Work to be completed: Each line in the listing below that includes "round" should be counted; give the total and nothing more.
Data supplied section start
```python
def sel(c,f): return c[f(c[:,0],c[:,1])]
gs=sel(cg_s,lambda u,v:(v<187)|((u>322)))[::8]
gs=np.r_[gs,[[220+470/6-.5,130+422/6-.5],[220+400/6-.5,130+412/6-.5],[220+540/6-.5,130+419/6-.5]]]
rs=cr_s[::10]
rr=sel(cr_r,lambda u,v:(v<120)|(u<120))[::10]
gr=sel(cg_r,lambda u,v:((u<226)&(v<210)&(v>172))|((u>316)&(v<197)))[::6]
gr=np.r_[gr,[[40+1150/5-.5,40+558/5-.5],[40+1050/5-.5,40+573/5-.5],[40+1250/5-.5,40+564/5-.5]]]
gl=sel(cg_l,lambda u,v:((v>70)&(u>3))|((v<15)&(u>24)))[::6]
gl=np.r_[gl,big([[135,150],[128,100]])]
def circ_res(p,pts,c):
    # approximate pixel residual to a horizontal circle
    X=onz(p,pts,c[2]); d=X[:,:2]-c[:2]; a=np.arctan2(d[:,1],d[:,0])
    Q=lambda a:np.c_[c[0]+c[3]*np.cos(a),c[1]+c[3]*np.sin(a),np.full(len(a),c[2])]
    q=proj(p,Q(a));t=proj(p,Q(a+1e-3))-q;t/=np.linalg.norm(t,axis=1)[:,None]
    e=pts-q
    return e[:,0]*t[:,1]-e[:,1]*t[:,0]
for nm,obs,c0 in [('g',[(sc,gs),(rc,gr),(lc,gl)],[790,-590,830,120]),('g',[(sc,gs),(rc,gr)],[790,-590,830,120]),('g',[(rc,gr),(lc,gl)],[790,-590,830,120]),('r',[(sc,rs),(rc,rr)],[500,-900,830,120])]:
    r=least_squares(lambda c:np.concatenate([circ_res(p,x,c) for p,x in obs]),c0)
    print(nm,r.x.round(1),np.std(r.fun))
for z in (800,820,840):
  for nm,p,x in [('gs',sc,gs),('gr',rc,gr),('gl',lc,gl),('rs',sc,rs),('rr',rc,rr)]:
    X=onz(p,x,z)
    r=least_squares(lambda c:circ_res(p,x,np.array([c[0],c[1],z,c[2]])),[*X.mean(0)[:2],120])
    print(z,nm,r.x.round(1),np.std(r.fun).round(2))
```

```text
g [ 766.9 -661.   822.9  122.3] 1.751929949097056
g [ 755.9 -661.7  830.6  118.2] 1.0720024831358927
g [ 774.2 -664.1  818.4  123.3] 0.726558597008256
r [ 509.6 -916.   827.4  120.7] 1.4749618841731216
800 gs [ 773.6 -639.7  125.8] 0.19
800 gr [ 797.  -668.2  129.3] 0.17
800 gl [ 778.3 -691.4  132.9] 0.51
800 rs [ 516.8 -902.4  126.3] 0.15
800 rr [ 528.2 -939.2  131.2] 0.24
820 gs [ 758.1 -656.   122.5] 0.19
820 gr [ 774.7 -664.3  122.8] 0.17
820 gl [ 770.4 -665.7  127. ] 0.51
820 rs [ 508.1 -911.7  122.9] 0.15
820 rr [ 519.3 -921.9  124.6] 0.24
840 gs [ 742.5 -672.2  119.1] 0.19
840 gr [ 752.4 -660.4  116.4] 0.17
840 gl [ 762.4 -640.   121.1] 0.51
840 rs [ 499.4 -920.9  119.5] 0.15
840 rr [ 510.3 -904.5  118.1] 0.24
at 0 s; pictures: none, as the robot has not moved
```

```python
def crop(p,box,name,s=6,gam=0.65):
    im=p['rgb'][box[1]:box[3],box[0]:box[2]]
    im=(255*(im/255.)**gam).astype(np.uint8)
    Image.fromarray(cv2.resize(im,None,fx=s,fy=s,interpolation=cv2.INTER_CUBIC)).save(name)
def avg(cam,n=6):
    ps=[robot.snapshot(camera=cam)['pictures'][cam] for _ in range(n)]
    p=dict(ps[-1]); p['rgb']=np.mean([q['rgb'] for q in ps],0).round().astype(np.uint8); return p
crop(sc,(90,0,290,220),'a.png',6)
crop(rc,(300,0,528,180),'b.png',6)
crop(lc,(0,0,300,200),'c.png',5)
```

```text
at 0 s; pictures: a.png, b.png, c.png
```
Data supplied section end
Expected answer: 3